Stockhausen concluded the alleged post-September 11 statement by saying of the terrorists: "These are people who are so intent on that one and only performance, and then five thousand people are sent into oblivion in one moment. I could not do that." In his last sentence, at least in this rendition, it may not be condemnation the composer offers but a sigh of resignation over his own limits as a composer. Stockhausen will certainly live on in Eternity's sunrise, but a significant part of his memory remains in dimly lit shadows.
snarky,
thank you for your comment -- and apologies for my delay in responding. 'tis the season.
regarding your thoughts re performance, i think that performance studies theorist john bell's response might offer something similar to your thoughts:
Regarding Stockhausen’s use of the word “art,” John Bell writes, in “Performance Studies in the Age of Terror,”
[I]t is specifically the word ‘art’ that made [Stockhausen’s] comments so obscene, so clueless. […] This is because by 2001 modernist and postmodernist notions of what art is, what artists do, and what functions art serves in Western culture were overwhelmingly dominated by the image of the artist as an isolated romantic genius who creates objects, sounds, or events that by definition can only connect to our lives as high-end cultural products. Would it have been considered any les obscene for Stockhausen to call the destruction of the World Trade Center ‘performance’?” (2003:6).
and while i agree with your flip of just who became, after 9/11 the terrorists (and while, also, i maintain my own conspiracy theories), i do think it's important to be able to evaluate just what one is referring to when one applies terms like 'performance' or 'art' to events such as 9/11; that is, it remains of enormous significance to consider what else, then, might be considered 'performance'--just 9/11?, any terrorist attack?, war in general?, the nazi holocaust?, the atomic bomb?
it isn't so much stockhausen's use of the term (though i do still find the entire quote dangerously careless), but rather the fact that i'm not sure of his ethics in using it--something that remains important for us all to keep in mind in re the power of language.

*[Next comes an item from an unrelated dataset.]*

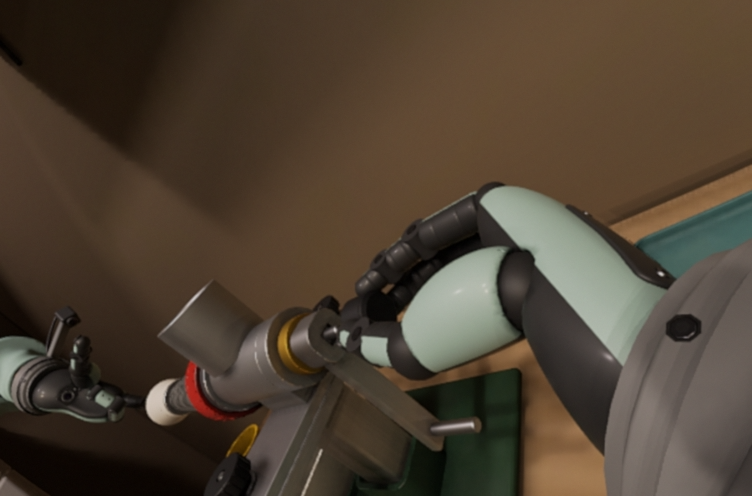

again, thanks so much for your thoughts--
sharkskin
Posted by: sharkskin girl | 2007.12.17 at 11:48 AM
"Mr. Stockhausen made us see the extreme of a not uncommon attitude, the aestheticization of reality; in this instance, the aestheticization of terror."
Richard Serra can say what he will about the aestheticization of terror. What I personally got out of Stockhausen's remarks was the shattering and yet at once enabling insight that 9-11 was a *performance.* I think a "performance" is subtly different than a "work of art." Perhaps my change of terminology is my own effort to get past the aestheticization bullshit, which I perceive as a way of dismissing or even ridiculing Stockhausen's terrifying subtext. "Oh, he's one of those kooky artists who aestheticize terror. Take him to the local S/M club and let him get it out of his system."
To borrow Richard Bauman's definition, a performance is the act of expression framed as display. What became increasingly and also painfully clear to me about 9-11 as the years went on was that the "act of expression" which we initially thought was foreign-born was in fact manufactured at home: by the very people who are supposed to protect us. It was one of the greatest performances in the cosmos because it worked: it gave the terrorists the excuse they needed to go to war with Iraq.